What should be the way forward?

Given the wide divergence of the OBC population thrown up by various official sample surveys ranging from 41% to 46%, between 2015-16 to 2021-22, only a full caste enumeration can help in ascertaining an accurate number. More importantly, ascertaining the numbers and proportions of individual castes within the OBC category have assumed much significance in the light of concerns regarding reservations and other benefits for OBCs getting concentrated among certain dominant caste groups. The Bihar caste survey for instance, shows that 112 small caste groups combined together in the EBC category, accounted for 36% of the State’s population, which was the largest share among social categories.
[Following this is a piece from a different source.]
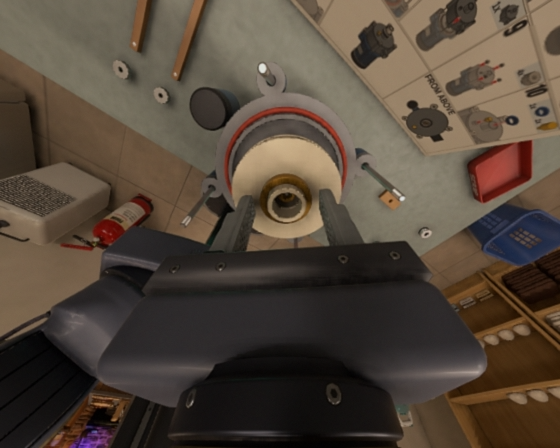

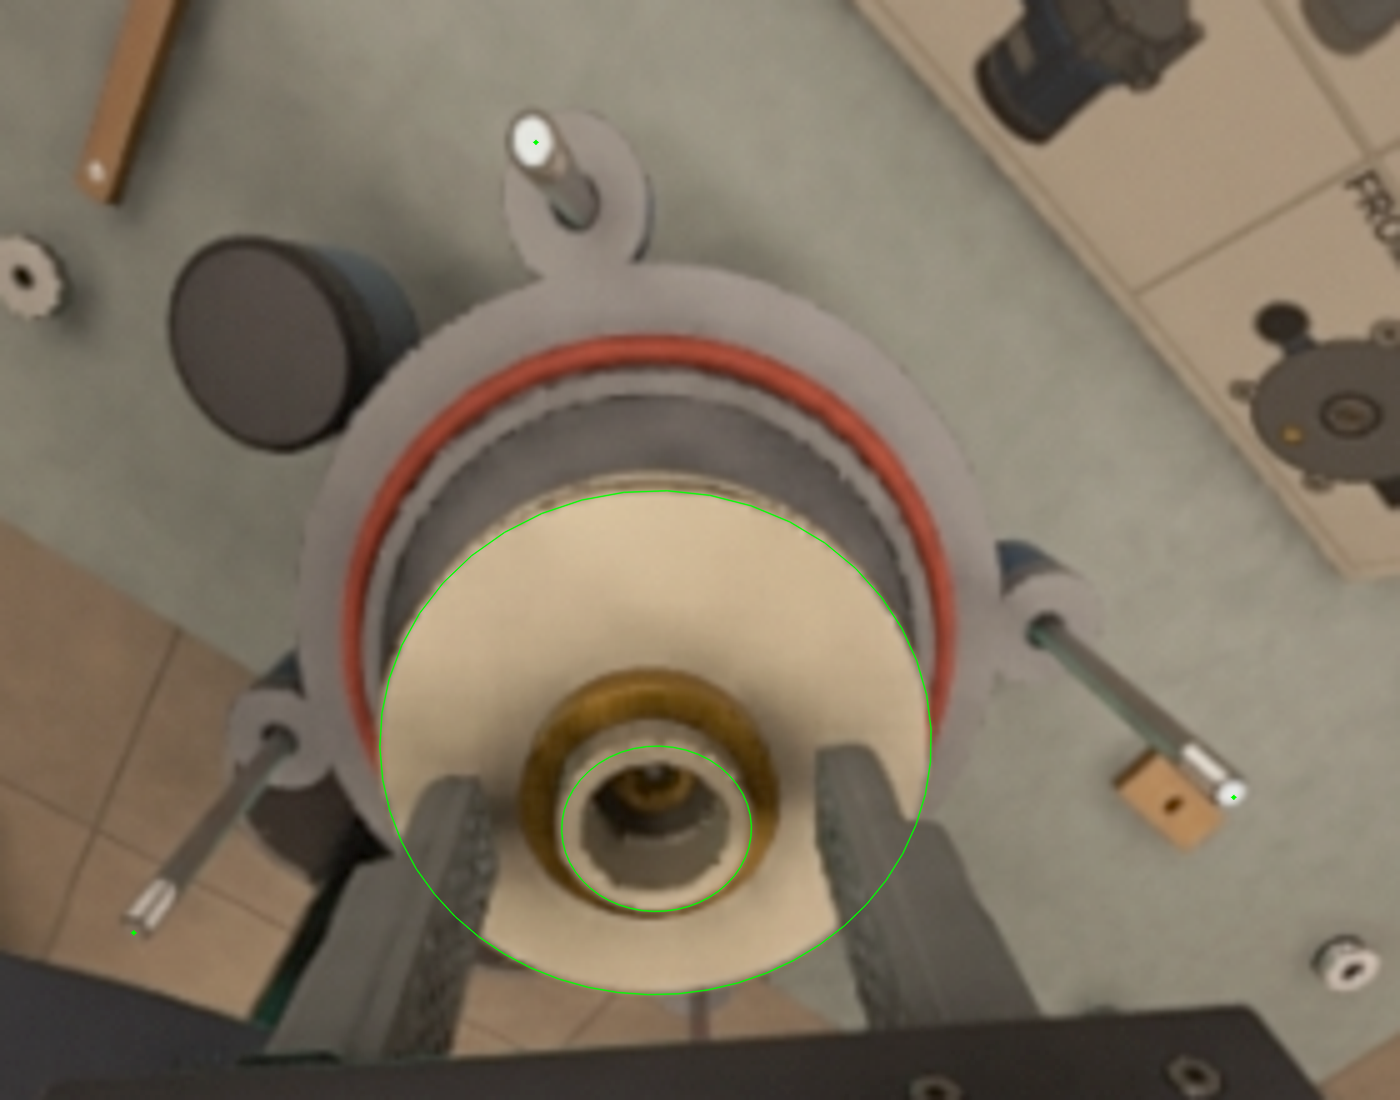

Justice Rohini Commission, which was constituted in 2017 by the Modi government to examine the sub-categorisation of OBCs in the Central list, submitted its report in August 2023. A nationwide socio-economic caste census is necessary to evolve scientific criteria for such sub-categorisation. This would also be necessary for all States, which have their own State-level OBC lists, given the wide variety in caste composition.

(Prasenjit Bose is an economist and activist. Samiran Sengupta and Soumyadeep Biswas are data analysts at CPERD Pvt Ltd, Kolkata)

  • The intersection between class and caste-based deprivation in Indian society is evident in a gamut of socio-economic statistics.

  • The multidimensional poverty headcount ratio among Muslims at 31% was also higher than that of Hindus (28%), Christians (16%) and other religious communities (15.7%).

  • The Niti Aayog has not published the caste and religion wise data in its publications on national multidimensional poverty index based on NFHS-4/2015-16 and NFHS-5/2019-21.